Believe it or not, we’re in a moment similar to the 1400s, when the Black Death wiped a large portion of the population off the European territory. That pandemic made mortality an omnipresent issue in daily life, which caused people to understand life is about more than social hierarchies and changed everything from work ethic to sexual attitudes. “For a broad section of the western European peasantry,” says Federici, it was “a period of unprecedented power.”
While power dynamics haven’t shifted to the same degree, I think something similar has happened with COVID. In the few years since, exploitation and corporate profits have reached new heights, but at the same time, our muscle for questioning and desire for change have gotten stronger. We’re looking for new ways to relate with each other, our technology, our work, our pleasure, and ourselves.
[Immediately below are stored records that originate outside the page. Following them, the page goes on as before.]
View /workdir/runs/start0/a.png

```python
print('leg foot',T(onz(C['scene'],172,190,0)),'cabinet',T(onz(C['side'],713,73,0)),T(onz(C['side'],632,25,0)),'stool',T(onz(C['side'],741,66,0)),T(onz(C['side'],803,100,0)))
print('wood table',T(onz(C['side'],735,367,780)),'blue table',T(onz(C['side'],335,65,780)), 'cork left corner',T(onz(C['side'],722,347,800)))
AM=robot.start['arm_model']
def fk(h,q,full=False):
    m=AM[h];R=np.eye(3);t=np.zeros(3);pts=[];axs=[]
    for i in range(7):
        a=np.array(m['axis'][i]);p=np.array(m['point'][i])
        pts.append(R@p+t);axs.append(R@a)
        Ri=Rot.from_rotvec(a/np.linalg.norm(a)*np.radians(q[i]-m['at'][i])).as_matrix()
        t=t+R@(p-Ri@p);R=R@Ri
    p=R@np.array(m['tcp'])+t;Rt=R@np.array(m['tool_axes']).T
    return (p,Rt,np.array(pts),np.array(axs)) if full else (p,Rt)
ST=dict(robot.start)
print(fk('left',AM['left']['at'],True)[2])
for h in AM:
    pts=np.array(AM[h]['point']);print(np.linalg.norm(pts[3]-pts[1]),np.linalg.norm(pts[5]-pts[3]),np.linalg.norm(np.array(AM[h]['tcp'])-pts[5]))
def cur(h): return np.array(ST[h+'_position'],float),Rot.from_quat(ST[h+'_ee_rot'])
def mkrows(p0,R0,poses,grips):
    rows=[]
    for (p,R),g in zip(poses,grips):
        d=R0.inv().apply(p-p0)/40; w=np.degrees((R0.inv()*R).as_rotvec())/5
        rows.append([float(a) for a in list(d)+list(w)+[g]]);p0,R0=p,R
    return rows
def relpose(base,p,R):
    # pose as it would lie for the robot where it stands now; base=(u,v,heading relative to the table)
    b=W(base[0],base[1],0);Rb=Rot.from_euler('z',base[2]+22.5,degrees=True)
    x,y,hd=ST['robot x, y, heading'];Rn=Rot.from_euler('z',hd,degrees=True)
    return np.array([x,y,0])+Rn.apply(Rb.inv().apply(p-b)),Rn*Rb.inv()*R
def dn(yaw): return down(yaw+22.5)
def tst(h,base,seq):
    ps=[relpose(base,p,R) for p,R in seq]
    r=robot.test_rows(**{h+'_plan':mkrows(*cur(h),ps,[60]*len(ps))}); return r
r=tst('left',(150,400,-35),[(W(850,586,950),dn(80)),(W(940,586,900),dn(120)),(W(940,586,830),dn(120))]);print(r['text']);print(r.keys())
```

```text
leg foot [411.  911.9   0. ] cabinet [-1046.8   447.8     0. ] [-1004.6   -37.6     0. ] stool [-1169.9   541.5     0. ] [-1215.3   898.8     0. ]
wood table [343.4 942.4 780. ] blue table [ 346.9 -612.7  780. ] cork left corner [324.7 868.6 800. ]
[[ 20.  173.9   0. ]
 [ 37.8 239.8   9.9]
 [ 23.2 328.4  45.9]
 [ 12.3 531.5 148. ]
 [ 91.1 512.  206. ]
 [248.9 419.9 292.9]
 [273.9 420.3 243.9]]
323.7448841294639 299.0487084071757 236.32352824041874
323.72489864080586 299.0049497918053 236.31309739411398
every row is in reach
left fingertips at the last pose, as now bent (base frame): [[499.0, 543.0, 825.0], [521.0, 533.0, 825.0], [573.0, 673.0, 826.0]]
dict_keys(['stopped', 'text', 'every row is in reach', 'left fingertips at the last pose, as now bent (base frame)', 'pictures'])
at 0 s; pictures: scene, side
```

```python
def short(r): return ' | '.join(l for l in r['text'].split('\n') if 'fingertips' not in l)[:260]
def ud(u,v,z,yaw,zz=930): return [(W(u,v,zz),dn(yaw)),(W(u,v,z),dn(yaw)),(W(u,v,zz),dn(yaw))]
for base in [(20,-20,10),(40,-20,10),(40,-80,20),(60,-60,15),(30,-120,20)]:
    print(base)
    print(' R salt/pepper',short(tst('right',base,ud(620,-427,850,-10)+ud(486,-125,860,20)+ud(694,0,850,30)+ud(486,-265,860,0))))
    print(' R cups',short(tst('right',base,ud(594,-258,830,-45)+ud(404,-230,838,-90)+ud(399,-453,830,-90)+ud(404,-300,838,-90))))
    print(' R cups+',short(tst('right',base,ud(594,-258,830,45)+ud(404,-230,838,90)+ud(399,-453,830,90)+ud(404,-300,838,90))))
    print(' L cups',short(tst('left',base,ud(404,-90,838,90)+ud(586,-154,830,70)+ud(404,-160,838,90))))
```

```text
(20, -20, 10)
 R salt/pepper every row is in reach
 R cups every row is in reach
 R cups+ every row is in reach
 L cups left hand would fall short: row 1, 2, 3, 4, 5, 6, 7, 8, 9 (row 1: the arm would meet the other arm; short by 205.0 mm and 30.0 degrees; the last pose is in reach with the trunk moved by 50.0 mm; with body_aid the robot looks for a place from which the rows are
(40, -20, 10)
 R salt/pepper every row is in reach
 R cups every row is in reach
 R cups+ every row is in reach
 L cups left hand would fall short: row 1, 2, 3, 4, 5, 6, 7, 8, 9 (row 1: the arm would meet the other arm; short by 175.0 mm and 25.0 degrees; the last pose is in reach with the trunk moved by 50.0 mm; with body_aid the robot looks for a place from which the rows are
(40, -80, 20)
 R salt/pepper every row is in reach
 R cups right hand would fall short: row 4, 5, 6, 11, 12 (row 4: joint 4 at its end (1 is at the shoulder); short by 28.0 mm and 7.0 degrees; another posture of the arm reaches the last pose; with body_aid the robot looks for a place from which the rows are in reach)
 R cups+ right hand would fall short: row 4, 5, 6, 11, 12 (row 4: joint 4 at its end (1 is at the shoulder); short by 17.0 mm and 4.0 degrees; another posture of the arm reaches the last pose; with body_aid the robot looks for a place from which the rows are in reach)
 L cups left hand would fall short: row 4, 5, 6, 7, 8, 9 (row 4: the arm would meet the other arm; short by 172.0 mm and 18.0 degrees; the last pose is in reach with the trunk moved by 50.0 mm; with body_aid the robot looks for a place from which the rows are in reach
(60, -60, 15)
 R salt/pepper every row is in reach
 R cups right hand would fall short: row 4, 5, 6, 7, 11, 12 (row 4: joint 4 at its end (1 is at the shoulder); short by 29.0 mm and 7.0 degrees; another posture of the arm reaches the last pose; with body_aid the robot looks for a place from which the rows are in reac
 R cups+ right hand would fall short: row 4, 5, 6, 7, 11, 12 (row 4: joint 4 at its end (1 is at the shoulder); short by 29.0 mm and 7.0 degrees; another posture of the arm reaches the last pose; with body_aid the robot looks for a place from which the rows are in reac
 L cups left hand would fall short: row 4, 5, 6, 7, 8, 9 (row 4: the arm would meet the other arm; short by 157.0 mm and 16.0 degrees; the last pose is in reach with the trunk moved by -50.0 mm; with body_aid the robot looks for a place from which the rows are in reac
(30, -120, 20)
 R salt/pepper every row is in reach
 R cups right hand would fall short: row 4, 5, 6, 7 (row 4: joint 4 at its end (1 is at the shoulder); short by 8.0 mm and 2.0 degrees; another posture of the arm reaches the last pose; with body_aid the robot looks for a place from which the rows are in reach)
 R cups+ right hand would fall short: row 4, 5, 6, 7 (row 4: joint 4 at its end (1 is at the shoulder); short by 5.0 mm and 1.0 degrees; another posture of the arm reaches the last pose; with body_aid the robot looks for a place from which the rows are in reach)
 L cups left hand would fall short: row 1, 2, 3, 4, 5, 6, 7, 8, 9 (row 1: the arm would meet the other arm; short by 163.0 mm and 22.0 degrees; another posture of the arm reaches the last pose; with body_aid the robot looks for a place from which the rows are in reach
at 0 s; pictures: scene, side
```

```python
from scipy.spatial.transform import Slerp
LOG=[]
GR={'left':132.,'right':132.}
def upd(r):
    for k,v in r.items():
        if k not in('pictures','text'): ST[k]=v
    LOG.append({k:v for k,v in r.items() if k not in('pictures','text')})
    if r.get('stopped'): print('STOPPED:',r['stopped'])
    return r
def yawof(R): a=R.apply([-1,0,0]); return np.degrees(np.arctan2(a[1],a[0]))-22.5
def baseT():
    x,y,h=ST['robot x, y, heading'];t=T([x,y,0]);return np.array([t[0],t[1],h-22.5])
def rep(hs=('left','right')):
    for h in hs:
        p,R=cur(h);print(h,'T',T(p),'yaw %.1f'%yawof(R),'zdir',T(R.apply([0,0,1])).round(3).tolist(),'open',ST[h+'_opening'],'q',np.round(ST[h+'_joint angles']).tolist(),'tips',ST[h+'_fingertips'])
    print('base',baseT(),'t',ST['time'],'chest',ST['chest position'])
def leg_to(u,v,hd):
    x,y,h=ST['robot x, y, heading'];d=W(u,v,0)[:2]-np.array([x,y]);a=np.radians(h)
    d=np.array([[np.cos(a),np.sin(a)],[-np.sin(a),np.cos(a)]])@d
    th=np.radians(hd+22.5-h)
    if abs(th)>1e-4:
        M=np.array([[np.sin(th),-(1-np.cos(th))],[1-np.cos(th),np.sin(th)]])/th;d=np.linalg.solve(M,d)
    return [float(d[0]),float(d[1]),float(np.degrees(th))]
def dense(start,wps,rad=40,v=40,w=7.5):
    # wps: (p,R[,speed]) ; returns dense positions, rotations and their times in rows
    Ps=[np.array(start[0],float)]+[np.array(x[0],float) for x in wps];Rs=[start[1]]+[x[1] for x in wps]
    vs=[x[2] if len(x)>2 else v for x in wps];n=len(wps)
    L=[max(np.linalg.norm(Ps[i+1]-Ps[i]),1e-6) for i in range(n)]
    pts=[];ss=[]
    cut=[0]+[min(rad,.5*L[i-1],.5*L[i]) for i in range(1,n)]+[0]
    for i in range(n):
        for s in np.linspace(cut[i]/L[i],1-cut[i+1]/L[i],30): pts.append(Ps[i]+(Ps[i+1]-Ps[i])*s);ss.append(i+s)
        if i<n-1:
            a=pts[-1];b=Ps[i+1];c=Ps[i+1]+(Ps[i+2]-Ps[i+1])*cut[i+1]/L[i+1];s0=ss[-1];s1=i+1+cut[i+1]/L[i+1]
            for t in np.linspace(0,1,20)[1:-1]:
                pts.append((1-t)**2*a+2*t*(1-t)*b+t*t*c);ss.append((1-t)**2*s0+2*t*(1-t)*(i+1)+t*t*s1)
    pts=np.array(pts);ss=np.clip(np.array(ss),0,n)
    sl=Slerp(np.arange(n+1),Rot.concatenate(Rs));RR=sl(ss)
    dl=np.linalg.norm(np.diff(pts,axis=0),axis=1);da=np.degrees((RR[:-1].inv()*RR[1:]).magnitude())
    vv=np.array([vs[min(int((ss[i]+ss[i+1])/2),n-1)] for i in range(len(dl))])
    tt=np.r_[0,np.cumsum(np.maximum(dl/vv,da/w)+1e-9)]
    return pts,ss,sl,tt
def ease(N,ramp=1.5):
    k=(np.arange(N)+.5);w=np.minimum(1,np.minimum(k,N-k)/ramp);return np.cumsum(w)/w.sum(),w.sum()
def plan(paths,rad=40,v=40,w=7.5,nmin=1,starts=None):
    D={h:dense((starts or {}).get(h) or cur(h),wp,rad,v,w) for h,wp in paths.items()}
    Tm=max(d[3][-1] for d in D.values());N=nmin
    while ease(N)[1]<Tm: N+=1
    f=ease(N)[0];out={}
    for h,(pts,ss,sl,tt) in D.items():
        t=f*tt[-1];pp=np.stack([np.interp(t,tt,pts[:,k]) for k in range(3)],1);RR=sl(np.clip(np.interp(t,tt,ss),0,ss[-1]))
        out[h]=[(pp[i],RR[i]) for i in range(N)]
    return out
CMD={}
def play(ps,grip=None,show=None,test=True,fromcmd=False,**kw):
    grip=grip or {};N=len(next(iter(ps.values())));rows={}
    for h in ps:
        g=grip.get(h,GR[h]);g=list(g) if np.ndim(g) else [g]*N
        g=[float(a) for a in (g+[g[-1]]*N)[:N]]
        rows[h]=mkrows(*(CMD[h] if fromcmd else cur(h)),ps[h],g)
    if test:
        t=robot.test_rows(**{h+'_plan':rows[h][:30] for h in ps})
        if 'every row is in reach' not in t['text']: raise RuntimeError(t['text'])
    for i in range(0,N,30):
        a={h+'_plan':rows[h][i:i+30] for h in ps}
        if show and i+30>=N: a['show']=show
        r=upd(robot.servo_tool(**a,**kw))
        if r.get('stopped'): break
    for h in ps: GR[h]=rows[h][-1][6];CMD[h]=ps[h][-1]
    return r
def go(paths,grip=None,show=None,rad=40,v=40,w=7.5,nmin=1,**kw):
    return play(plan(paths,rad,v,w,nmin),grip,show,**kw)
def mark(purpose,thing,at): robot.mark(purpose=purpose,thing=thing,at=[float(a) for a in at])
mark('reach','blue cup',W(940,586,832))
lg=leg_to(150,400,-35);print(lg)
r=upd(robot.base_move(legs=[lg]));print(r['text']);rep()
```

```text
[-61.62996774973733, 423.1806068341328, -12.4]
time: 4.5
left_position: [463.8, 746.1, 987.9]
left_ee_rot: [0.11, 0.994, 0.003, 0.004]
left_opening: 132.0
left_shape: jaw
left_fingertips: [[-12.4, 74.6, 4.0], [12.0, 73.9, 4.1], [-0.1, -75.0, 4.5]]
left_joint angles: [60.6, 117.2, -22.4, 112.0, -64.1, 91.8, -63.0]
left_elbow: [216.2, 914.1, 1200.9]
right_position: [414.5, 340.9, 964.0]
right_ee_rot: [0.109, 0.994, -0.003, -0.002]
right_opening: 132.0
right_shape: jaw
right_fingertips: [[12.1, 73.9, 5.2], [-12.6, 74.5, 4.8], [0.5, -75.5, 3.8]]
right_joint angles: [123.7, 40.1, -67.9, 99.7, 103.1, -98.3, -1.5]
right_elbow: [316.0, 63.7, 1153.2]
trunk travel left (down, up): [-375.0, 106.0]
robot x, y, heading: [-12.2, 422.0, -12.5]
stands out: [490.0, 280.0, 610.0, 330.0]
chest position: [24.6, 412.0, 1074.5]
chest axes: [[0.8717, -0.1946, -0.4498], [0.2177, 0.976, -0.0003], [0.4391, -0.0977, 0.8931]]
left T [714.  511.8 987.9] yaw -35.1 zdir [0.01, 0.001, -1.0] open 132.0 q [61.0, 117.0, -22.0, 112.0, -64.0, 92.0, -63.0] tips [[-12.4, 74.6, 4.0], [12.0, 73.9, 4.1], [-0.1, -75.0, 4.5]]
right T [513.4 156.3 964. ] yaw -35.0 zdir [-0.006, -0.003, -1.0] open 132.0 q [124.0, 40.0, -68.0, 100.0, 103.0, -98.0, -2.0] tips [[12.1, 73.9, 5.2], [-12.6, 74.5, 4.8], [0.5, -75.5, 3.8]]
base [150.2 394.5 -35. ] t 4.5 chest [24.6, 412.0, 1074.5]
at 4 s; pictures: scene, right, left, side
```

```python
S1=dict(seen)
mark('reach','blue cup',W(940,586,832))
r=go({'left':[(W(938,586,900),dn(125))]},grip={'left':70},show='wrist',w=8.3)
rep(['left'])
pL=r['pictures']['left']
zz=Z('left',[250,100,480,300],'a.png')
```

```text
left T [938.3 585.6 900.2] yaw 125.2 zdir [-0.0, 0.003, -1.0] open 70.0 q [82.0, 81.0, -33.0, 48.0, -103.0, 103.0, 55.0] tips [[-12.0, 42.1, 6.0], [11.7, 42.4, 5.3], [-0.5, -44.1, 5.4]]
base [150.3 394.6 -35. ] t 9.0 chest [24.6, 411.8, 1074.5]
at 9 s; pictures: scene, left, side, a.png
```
A relational mindset is gestating and, in small ways, starting to erode the dualist, separation-dependent mindset. The design industry would be wise to follow this pattern. By flipping the ideas outlined above, we can lead the design industry to a more fulfilling place—aligning our work with the value of relationships instead of capital.
What if we based our truth on collectivity and sensitivity instead of separation and numbness?
On sense-making and solidarity with people instead of profit and efficiency for corporations?
On a diversity of cultural ideas instead of a homogenization of them?
That's all for this week! Thanks for reading.